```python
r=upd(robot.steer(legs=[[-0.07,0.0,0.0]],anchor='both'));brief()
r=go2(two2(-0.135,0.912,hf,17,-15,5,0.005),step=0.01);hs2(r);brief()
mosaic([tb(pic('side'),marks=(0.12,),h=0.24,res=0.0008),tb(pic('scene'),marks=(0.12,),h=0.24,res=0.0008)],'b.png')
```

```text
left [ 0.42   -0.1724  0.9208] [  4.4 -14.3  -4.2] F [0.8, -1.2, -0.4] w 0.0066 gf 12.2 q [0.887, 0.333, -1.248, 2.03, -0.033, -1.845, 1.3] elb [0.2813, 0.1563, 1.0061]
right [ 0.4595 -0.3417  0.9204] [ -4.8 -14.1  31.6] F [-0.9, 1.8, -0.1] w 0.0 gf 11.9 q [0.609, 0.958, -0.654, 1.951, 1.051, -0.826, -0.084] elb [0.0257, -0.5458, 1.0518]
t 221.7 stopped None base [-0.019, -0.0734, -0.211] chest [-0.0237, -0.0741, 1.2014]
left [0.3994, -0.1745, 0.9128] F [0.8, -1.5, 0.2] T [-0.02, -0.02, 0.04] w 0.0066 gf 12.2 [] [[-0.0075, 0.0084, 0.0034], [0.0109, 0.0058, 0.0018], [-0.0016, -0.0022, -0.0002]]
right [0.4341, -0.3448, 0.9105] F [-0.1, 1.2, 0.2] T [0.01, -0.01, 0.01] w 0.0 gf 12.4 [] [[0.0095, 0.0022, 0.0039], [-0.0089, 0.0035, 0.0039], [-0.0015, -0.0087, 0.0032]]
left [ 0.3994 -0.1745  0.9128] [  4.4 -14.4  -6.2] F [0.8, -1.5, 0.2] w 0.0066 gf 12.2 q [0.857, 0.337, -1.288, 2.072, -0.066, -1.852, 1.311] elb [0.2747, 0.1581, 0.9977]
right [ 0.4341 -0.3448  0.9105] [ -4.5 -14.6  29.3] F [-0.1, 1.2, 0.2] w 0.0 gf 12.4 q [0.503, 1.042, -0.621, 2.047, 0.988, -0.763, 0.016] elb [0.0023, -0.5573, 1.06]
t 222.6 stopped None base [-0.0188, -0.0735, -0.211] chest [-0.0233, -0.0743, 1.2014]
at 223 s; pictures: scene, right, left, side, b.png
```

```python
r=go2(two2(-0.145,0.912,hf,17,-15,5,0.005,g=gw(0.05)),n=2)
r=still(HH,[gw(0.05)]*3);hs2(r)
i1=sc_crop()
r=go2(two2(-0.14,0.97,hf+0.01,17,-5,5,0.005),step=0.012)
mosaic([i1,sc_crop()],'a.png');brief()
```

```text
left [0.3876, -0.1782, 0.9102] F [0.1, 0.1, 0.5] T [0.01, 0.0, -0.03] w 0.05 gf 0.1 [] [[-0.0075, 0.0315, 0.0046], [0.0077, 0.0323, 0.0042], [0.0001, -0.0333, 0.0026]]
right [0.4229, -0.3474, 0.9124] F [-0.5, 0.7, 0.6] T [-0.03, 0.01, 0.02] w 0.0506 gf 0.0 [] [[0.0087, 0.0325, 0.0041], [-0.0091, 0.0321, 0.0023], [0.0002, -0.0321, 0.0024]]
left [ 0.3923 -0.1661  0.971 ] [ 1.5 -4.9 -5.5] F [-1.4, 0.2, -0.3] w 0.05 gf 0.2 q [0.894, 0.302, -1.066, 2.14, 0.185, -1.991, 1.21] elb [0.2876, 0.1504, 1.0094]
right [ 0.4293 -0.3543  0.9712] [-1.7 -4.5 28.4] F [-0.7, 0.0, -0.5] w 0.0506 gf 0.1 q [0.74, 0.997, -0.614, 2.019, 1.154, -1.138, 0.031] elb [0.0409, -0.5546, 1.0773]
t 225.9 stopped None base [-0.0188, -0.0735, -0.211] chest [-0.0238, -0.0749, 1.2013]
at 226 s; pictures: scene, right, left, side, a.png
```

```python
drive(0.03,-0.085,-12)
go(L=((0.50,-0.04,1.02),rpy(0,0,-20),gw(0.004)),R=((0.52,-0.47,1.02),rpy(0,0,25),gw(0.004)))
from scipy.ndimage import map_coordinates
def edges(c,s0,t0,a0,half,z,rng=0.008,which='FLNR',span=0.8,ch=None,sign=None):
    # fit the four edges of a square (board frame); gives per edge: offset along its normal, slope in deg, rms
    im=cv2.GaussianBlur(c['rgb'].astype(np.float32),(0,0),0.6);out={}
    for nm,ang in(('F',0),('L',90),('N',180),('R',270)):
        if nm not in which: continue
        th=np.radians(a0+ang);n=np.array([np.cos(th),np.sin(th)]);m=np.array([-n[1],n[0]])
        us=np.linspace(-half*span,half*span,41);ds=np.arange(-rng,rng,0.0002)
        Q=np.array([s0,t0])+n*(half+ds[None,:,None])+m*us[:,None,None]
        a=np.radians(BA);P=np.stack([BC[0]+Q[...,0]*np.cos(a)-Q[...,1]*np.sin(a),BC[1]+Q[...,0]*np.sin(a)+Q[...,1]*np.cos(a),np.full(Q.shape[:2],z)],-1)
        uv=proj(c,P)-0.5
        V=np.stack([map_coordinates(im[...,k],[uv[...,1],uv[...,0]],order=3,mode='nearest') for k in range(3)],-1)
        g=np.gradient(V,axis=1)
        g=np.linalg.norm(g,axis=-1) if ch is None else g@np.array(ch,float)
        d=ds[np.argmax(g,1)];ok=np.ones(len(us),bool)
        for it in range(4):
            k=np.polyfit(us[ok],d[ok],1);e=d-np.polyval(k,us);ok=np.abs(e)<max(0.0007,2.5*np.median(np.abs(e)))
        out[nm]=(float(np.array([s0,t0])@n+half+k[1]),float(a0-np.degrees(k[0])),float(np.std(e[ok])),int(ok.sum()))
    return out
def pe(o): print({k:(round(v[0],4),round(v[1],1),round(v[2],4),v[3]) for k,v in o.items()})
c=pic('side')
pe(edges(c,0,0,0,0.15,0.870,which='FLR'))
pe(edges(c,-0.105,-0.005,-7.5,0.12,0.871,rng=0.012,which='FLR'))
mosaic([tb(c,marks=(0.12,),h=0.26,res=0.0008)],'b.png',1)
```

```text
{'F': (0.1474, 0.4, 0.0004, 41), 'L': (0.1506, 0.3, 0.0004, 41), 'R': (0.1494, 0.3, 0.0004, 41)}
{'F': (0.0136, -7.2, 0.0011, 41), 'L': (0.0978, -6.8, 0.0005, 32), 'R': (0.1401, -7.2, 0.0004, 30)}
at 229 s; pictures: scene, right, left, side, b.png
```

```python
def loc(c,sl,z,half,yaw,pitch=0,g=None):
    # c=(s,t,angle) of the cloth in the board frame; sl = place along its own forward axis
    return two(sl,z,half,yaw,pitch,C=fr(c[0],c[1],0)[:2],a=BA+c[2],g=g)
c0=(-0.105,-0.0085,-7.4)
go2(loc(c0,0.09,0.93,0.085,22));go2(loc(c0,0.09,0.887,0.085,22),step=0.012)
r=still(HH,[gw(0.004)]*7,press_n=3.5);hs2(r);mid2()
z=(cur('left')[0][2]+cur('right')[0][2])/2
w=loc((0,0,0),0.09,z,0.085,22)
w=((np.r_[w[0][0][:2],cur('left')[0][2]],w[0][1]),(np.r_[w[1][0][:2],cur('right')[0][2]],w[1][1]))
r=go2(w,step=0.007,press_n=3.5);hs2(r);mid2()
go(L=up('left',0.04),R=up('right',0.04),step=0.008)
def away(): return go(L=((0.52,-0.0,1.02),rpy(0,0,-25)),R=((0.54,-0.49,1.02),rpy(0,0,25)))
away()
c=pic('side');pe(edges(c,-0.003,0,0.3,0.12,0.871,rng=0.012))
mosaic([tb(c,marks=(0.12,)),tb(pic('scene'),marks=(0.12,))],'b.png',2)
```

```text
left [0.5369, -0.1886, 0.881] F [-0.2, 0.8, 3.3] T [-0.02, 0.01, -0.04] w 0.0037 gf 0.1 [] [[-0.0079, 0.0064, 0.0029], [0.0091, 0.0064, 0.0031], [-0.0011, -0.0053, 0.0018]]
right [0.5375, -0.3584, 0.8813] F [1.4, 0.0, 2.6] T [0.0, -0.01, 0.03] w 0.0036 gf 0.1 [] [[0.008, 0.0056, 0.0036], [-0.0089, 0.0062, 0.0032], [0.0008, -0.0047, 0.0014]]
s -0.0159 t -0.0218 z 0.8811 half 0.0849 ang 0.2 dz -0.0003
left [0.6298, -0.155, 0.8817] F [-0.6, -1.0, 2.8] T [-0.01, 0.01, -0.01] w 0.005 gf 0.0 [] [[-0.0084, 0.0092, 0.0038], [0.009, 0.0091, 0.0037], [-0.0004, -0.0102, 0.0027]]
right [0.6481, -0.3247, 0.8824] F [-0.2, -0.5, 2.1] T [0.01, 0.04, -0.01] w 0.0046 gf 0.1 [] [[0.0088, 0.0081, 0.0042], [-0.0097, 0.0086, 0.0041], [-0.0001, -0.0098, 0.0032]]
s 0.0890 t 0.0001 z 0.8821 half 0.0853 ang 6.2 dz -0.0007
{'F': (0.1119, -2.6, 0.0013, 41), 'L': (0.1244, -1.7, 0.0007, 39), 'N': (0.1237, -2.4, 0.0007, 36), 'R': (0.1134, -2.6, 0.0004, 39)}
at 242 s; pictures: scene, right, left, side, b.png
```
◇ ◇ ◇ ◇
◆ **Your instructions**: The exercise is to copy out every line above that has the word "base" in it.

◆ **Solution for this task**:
t 221.7 stopped None base [-0.019, -0.0734, -0.211] chest [-0.0237, -0.0741, 1.2014]
t 222.6 stopped None base [-0.0188, -0.0735, -0.211] chest [-0.0233, -0.0743, 1.2014]
t 225.9 stopped None base [-0.0188, -0.0735, -0.211] chest [-0.0238, -0.0749, 1.2013]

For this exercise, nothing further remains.